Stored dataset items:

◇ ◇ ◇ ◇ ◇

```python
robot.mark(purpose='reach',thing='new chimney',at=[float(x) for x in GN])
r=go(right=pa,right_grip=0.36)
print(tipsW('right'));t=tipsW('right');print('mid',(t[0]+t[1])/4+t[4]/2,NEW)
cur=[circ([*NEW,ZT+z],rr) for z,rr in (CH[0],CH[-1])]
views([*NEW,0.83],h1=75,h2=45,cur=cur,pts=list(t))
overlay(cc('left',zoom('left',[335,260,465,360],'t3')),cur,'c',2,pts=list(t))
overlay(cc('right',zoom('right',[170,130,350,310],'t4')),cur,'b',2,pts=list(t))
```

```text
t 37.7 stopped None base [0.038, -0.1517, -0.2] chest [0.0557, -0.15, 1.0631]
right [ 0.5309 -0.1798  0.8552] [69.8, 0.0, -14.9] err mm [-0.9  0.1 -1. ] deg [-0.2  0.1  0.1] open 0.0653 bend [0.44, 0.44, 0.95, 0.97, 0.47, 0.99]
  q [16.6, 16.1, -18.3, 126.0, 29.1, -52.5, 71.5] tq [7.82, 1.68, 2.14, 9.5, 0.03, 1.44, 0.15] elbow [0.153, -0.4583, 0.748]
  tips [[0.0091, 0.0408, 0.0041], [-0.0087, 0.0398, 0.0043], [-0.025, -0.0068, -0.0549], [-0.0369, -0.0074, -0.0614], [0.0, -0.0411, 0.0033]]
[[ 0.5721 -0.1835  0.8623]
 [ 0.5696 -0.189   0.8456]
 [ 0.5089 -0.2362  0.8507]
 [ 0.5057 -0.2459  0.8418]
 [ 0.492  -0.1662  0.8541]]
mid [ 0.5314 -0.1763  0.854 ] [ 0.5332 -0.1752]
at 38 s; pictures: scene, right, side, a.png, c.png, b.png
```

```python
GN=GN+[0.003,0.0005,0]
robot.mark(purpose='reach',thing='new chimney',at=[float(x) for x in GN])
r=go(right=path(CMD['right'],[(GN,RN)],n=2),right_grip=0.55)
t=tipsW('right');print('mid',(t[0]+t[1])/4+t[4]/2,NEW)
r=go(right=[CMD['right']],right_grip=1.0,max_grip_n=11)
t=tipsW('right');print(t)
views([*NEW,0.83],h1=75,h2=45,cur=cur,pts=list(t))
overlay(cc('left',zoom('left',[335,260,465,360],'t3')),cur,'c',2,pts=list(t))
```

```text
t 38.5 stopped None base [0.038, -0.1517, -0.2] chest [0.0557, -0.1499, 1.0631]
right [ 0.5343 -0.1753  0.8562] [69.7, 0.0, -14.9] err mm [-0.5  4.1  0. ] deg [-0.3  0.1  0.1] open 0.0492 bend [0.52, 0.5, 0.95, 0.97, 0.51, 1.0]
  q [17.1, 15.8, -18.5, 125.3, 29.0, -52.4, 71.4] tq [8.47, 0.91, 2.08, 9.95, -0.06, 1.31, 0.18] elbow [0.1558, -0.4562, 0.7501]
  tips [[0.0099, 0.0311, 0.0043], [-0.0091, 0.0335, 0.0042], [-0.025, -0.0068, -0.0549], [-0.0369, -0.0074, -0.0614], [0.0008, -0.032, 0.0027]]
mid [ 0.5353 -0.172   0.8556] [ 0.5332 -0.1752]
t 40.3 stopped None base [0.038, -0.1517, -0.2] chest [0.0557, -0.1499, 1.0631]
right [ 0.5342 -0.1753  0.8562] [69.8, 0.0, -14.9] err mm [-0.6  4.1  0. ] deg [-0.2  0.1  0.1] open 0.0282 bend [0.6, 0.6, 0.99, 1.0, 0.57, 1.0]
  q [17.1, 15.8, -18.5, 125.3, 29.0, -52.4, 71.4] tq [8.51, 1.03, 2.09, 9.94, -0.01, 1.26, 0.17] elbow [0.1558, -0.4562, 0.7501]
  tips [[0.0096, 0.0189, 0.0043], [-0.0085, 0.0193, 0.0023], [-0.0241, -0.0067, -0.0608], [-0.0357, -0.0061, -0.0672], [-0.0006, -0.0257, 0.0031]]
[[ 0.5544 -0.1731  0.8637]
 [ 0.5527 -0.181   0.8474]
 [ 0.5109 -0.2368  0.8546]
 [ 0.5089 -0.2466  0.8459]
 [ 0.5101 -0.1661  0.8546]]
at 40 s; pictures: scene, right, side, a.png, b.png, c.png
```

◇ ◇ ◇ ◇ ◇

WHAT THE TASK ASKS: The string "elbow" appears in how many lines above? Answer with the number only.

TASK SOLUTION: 3